6. The real risk-free rate of interest is expected to remain constant at 3% for the foreseeable future. However, inflation is expected to increase steadily over the next 30 years, so the Treasury yield curve has an upward slope. Assume that the pure expectations theory holds. You are also considering two corporate bonds, one with a 5-year maturity and one with a 10-year maturity. Both have the same default and liquidity risks. Given these assumptions, which of these statements is CORRECT? a. Since the pure expectations theory holds, all 5-year Treasury bonds must have higher yields than all 10-year Treasury bonds. b. The 10-year Treasury bond must have a higher yield than the 5-year corporate bond. c. Since the pure expectations theory holds, all 10-year corporate bonds must have the same yield as 10-year Treasury bonds. d. The 10-year corporate bond must have a higher yield than the 5-year corporate bond. e. Since the pure expectations theory holds, the 10-year corporate bond must have the same yield as the 5-year corporate bond.
Answer: d. The 10-year corporate bond must have a higher yield than the 5-year corporate bond.

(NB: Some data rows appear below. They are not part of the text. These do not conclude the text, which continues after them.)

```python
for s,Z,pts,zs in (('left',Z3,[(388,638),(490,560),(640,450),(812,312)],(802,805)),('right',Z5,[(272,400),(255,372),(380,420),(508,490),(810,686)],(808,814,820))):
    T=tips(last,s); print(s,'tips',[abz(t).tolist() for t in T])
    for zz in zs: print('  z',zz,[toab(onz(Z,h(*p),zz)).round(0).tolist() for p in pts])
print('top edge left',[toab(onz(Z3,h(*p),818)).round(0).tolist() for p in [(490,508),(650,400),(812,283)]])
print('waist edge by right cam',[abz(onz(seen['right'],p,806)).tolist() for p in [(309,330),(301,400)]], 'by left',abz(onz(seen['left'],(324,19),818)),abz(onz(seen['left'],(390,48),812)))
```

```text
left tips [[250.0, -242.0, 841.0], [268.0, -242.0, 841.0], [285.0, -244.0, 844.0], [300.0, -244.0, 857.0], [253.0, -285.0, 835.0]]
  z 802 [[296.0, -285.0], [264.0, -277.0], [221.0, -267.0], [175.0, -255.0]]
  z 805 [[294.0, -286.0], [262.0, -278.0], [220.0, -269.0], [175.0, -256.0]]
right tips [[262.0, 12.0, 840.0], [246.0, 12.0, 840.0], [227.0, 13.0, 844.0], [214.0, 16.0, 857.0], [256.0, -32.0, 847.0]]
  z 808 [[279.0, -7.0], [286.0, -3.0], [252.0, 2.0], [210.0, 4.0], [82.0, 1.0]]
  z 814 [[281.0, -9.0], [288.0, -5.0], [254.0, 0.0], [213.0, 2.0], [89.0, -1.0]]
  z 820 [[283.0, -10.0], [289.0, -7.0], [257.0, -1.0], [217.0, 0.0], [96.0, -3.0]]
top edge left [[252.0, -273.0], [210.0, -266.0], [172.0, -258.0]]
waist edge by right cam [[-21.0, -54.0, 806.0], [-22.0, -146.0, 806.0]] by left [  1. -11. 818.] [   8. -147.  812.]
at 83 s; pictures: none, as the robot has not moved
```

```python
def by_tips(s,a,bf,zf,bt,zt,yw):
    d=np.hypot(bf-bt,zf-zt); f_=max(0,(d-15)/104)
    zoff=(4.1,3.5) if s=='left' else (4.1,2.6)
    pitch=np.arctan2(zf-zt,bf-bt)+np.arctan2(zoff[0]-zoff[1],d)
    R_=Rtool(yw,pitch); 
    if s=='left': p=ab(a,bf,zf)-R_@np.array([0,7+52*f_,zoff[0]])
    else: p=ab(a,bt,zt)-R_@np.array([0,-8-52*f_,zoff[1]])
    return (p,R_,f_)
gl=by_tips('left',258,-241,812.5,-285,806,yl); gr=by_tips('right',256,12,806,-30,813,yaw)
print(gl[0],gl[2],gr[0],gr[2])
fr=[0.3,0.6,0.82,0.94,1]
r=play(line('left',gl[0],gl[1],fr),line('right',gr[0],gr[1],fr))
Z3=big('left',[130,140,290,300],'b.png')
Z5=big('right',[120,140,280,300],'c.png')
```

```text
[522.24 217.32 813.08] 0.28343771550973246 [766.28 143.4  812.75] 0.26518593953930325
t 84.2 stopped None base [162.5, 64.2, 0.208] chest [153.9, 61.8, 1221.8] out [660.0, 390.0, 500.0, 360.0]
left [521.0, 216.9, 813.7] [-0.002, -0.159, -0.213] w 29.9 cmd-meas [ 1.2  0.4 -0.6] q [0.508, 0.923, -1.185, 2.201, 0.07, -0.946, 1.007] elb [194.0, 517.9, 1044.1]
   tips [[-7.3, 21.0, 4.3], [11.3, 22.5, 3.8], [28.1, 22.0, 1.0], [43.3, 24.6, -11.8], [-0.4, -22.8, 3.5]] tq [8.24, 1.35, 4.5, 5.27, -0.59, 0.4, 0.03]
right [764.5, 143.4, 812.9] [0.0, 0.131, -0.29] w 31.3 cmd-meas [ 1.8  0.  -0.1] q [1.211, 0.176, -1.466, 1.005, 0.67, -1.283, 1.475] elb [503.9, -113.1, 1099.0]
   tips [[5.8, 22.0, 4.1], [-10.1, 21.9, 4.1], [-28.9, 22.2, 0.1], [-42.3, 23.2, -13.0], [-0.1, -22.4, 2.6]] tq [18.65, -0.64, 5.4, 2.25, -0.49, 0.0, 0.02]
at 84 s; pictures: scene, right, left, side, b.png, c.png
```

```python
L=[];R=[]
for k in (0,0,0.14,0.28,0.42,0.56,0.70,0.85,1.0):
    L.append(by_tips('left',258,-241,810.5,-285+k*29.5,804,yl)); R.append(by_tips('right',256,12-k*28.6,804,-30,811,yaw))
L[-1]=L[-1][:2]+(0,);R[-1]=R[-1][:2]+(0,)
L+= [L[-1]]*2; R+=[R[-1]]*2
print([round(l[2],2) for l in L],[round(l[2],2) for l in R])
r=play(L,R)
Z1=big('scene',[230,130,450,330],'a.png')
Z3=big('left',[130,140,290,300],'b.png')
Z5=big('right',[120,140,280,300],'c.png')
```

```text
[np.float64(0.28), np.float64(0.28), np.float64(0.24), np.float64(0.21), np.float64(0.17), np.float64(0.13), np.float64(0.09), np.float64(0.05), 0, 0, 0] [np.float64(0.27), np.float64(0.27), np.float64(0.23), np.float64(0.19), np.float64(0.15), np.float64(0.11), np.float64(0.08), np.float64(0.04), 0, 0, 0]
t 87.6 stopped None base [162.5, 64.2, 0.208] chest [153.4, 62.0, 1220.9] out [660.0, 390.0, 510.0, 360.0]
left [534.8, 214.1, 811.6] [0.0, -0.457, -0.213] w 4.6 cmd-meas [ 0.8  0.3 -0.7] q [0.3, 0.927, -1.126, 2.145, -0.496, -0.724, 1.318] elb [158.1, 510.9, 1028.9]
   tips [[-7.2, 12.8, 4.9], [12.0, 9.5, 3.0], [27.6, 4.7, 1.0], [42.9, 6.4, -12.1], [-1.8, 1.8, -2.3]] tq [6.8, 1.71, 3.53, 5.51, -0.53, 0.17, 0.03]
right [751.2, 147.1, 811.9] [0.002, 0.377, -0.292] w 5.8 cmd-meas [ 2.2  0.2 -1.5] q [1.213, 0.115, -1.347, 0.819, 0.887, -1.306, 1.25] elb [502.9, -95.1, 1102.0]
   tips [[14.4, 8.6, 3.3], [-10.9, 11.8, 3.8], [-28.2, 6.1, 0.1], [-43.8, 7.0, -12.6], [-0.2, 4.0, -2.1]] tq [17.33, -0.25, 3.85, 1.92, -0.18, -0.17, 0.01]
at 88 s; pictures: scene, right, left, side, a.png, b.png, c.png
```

23. Niendorf Corporation's 5-year bonds yield 7.70%, and 5-year T-bonds yield 4.40%. The real risk-free rate is r* = 1.95%, the inflation premium for 5-year bonds is IP = 2.05%, the default risk premium for Niendorf's bonds is DRP = 1.20% versus zero for T-bonds, and the maturity risk premium for all bonds is found with the formula MRP = (t - 1) × 0.1%, where t = number of years to maturity. What is the liquidity premium (LP) on Niendorf's bonds? a. 2.90% b. 3.30% c. 1.65% d. 2.50% e. 2.10%
Answer: e. 2.10% Explanation: Basic equation: r = r* + IP + MRP + DRP + LP Years to maturity: 5 MRP In both bonds, so not needed in this problem 0.40% IP In both bonds, so not needed in this problem 2.05% r* In both bonds, so not needed in this problem 1.95% rNie 7.70% rT-bond 4.40% DRP Included in corp. only 1.20% LP = rNie - rT-bond - DRP 2.10%
21. Suppose the real risk-free rate is 2.50% and the future rate of inflation is expected to be constant at 2.70%. What rate of return would you expect on a 5-year Treasury security, assuming the pure expectations theory is valid? Disregard cross-product terms, i.e., if averaging is required, use the arithmetic average. a. 2.60% b. 2.50% c. 3.95% d. 2.86% e. 5.20%
Answer: e. 5.20% Explanation: Real risk-free rate, r* 2.50% Inflation 2.70% Yield on 5-year T-bond 5.20%
14. A Treasury bond has an 8% annual coupon and a 7.5% yield to maturity. Which of the following statements is CORRECT? a. The bond sells at a price below par. b. The bond sells at a discount. c. The bond's required rate of return is less than 7.5%. d. The bond has a current yield greater than 8%. e. If the yield to maturity remains constant, the price of the bond will decline over time.
Answer: e. If the yield to maturity remains constant, the price of the bond will decline over time.
18. Which of the following statements is CORRECT? a. A 10-year coupon bond would have more price risk than a 5-year coupon bond, but all 10-year coupon bonds have the same amount of price risk. b. If their maturities and other characteristics were the same, a 5% coupon bond would have less price risk than a 10% coupon bond. c. A 10-year coupon bond would have more reinvestment risk than a 5-year coupon bond, but all 10-year coupon bonds have the same amount of reinvestment risk. d. A zero coupon bond of any maturity will have more price risk than any coupon bond, even a perpetuity. e. If their maturities and other characteristics were the same, a 5% coupon bond would have more price risk than a 10% coupon bond.
Answer: e. If their maturities and other characteristics were the same, a 5% coupon bond would have more price risk than a 10% coupon bond.